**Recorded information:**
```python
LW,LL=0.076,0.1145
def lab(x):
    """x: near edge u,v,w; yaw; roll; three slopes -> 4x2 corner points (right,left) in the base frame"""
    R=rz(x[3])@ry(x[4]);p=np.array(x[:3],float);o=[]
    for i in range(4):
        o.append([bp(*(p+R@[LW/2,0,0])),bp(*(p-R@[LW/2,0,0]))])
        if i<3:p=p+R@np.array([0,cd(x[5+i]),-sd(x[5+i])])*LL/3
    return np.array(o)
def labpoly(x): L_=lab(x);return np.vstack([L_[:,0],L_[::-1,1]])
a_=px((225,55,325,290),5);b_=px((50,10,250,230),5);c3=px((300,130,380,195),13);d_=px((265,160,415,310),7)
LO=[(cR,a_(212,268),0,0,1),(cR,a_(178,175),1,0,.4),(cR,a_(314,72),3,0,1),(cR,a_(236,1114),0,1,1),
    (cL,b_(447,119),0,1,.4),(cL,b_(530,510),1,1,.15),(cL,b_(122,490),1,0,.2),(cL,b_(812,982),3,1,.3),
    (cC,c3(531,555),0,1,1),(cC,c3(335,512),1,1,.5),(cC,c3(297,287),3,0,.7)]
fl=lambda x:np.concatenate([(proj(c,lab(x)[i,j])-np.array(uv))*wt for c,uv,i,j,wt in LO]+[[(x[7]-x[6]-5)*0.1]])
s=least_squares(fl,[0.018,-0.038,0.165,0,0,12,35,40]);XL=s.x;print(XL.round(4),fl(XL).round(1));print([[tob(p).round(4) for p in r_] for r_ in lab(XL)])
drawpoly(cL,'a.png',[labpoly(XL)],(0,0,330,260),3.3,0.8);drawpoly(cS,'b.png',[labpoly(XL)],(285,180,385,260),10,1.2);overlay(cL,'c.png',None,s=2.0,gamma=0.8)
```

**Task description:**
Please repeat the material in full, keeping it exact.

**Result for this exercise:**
```python
LW,LL=0.076,0.1145
def lab(x):
    """x: near edge u,v,w; yaw; roll; three slopes -> 4x2 corner points (right,left) in the base frame"""
    R=rz(x[3])@ry(x[4]);p=np.array(x[:3],float);o=[]
    for i in range(4):
        o.append([bp(*(p+R@[LW/2,0,0])),bp(*(p-R@[LW/2,0,0]))])
        if i<3:p=p+R@np.array([0,cd(x[5+i]),-sd(x[5+i])])*LL/3
    return np.array(o)
def labpoly(x): L_=lab(x);return np.vstack([L_[:,0],L_[::-1,1]])
a_=px((225,55,325,290),5);b_=px((50,10,250,230),5);c3=px((300,130,380,195),13);d_=px((265,160,415,310),7)
LO=[(cR,a_(212,268),0,0,1),(cR,a_(178,175),1,0,.4),(cR,a_(314,72),3,0,1),(cR,a_(236,1114),0,1,1),
    (cL,b_(447,119),0,1,.4),(cL,b_(530,510),1,1,.15),(cL,b_(122,490),1,0,.2),(cL,b_(812,982),3,1,.3),
    (cC,c3(531,555),0,1,1),(cC,c3(335,512),1,1,.5),(cC,c3(297,287),3,0,.7)]
fl=lambda x:np.concatenate([(proj(c,lab(x)[i,j])-np.array(uv))*wt for c,uv,i,j,wt in LO]+[[(x[7]-x[6]-5)*0.1]])
s=least_squares(fl,[0.018,-0.038,0.165,0,0,12,35,40]);XL=s.x;print(XL.round(4),fl(XL).round(1));print([[tob(p).round(4) for p in r_] for r_ in lab(XL)])
drawpoly(cL,'a.png',[labpoly(XL)],(0,0,330,260),3.3,0.8);drawpoly(cS,'b.png',[labpoly(XL)],(285,180,385,260),10,1.2);overlay(cL,'c.png',None,s=2.0,gamma=0.8)
```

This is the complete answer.